While promoting her new Travel Channel show where she visits archaeological sites and points out objects that look like a magic wand, Megan Fox made some remarkably profound comments on why she’s never come forward with her own #MeToo experiences. And if you’re thinking it’s a kind of dick move to act surprised by Megan Fox saying something smart, hold that thought.
From The New York Times:
I don’t want to say this about myself, but let’s say that I was ahead of my time and so people weren’t able to understand. Instead, I was rejected because of qualities that are now being praised in other women coming forward. And because of my experience, I feel it’s likely that I will always be just out of the collective understanding. I don’t know if there will ever be a time where I’m considered normal or relatable or likable.
Even with the #MeToo movement, and everyone coming out with stories — and one could assume that I probably have quite a few stories, and I do — I didn’t speak out for many reasons. I just didn’t think based on how I’d been received by people, and by feminists, that I would be a sympathetic victim. And I thought if ever there were a time where the world would agree that it’s appropriate to victim-shame someone, it would be when I come forward with my story.
I can’t believe I’m about to say these words, but Megan Fox is right. Despite the fact that she has a documented history of calling out Michael Bay’s creepy-ass behavior, if Fox were to come forward with her own accounts of sexual harassment — which would clearly be entirely plausible — her experiences would have a high probability of being dismissed because her career has been defined by an ability to attract the male gaze. And even though she’ll be the first to say that she’s leaned into that image, being hot doesn’t mean Megan Fox was “asking for it.”
Of course, what makes Fox’s #MeToo comments especially frustrating is that they occur in the same interview where she goes full Ancient Aliens truther and refers to herself as a powerful psychic. Yeah…
How did “Ancient Aliens,” a controversial show about prehistoric extraterrestrial visits to Earth, inspire you to create your own series?
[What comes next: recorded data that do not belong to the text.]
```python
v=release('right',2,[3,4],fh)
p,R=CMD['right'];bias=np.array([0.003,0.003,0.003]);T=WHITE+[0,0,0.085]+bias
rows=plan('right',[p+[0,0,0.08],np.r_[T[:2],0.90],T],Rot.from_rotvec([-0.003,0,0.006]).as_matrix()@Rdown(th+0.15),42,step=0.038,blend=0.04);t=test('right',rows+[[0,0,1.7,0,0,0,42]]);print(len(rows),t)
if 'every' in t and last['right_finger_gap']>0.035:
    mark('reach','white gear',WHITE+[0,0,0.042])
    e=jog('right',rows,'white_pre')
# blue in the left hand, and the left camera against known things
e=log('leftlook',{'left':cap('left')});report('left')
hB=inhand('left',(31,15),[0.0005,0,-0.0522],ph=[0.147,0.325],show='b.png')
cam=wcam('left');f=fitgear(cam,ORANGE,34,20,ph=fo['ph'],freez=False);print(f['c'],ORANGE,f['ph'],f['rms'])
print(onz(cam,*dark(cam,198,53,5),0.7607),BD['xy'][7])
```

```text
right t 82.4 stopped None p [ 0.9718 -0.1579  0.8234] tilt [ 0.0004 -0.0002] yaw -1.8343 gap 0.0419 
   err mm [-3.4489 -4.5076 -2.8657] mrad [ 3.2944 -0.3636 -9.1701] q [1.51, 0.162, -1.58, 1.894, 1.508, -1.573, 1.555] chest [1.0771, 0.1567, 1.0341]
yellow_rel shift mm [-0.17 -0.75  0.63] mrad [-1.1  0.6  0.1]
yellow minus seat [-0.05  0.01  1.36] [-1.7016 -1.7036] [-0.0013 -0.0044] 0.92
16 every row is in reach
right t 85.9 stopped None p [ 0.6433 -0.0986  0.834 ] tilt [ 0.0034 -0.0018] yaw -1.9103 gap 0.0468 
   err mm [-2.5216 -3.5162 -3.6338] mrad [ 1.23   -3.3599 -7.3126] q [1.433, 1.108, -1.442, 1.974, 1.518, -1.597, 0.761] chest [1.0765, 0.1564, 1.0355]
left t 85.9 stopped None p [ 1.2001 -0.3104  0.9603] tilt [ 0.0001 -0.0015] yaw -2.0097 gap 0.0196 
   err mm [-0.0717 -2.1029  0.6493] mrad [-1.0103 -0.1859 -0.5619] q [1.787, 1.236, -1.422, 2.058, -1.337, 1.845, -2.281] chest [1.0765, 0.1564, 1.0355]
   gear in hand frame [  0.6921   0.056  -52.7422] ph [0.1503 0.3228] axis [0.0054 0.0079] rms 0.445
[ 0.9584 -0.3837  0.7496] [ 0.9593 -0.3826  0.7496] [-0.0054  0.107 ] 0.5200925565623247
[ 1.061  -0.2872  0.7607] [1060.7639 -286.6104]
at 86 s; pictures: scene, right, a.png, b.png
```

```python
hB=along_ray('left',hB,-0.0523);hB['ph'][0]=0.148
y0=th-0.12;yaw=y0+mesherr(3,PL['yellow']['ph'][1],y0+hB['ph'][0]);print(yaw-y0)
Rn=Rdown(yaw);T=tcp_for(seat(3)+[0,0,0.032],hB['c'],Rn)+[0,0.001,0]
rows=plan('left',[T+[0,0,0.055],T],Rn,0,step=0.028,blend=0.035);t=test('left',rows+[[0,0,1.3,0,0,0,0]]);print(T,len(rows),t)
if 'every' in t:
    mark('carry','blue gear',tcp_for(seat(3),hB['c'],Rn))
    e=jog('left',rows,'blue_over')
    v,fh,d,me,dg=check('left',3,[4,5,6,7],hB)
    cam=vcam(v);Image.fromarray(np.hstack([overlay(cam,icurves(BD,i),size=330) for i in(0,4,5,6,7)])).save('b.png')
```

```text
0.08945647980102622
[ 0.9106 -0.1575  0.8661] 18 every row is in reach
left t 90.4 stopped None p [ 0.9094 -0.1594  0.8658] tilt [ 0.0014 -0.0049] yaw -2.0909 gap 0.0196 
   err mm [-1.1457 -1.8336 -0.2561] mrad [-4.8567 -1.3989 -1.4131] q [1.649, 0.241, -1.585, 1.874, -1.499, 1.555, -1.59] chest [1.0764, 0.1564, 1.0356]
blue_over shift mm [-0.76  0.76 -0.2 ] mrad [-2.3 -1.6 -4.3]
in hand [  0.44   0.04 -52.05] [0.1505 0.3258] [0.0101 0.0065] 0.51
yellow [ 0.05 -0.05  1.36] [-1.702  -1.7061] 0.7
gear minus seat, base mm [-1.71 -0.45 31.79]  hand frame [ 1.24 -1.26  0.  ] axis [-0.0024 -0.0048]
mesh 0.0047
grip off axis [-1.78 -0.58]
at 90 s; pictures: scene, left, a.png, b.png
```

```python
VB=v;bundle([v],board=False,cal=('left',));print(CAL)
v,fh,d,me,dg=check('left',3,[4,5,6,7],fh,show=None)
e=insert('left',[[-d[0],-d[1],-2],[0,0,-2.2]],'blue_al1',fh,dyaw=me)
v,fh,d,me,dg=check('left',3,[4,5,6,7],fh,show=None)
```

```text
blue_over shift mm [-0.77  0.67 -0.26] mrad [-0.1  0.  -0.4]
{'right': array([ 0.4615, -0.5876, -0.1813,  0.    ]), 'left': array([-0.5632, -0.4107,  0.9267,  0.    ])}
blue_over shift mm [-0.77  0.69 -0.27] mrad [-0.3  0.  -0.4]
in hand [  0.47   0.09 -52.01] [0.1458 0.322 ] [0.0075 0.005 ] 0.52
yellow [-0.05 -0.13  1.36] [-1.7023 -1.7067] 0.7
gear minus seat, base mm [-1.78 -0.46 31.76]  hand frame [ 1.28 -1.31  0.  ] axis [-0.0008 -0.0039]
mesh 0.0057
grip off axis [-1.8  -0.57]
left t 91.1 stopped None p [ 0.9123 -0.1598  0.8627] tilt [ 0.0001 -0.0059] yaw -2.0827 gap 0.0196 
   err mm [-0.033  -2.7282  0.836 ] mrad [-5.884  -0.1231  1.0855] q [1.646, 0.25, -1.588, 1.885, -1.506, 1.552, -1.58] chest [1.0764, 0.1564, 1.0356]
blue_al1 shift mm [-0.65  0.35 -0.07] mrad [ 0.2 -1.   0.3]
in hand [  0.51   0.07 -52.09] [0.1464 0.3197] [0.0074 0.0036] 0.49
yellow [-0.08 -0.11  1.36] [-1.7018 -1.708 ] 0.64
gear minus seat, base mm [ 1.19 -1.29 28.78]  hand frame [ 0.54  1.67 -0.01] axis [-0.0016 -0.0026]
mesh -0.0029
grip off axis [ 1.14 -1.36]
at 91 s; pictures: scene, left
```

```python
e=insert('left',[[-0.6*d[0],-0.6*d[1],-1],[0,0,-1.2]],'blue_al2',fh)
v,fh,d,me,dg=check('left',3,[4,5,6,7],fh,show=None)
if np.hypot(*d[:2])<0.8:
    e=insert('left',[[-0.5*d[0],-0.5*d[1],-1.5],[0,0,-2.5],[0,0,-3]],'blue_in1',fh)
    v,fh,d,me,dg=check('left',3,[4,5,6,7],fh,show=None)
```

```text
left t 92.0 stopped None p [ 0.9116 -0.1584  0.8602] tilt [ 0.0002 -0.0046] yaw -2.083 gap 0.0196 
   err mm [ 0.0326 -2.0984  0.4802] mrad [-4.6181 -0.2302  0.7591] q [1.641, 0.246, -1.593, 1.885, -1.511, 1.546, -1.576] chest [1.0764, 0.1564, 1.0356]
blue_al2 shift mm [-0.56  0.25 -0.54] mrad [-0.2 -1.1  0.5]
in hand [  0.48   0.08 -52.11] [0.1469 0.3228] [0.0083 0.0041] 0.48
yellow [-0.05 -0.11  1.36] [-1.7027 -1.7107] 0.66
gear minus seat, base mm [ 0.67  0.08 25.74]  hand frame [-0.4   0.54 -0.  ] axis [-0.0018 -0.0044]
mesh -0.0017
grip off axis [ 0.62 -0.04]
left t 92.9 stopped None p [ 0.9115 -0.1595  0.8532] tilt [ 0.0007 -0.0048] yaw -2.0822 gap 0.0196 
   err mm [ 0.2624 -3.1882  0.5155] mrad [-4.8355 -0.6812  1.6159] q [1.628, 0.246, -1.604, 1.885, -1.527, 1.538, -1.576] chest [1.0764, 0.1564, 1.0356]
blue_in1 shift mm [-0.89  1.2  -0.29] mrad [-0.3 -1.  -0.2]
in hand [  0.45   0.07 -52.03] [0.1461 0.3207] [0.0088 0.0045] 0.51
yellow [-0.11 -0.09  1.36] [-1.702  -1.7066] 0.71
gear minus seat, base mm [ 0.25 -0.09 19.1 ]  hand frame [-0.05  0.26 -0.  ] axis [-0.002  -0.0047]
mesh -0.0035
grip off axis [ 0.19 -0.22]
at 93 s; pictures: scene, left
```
I had never read Erich von Däniken’s book [“Chariots of the Gods”], and that’s the first time I had ever heard of the ancient astronaut theory [which posits that extraterrestrials brought their pyramid- and monolith-building technologies to Earth during prehistoric times]. It expanded my consciousness about things I had always questioned and provided a steppingstone to keep exploring.
You’ve said that your theories are alternative, while your production team is more science-based. Have they ever gone, “Megan, you’re off the wall?”
They don’t say that I’m off the wall because they’ve been around me enough to see that even if they perceive things I say to be kooky or strange, they always come true. So I’m kind of a revered psychic at this point with everyone.
Just so everyone is clear: Ancient astronauts is racist bullshit. At first glance, it might seem like nothing more than catnip for stoners and conspiracy theorists, but in reality, it’s white supremacist propaganda that suggests there’s no way brown people could build insane archaeological achievements without E.T. giving them a hand.
Do I think Megan Fox believes in this crap because she’s racist? No. Do I think she should apply a little more brain power into wondering why no one is claiming the Parthenon was built through the power of anal probes? Uh huh.
But conspiracy theories aside, Megan Fox has definitely stumbled upon a blind spot in the #MeToo movement even if her central point was she’s always right about everything. Would people take “you know who I mean, the girl who bends over the car in Transformers” seriously if she started naming her abusers? Or would they start taking cracks at her belief that aliens built the pyram- wait. Dammit.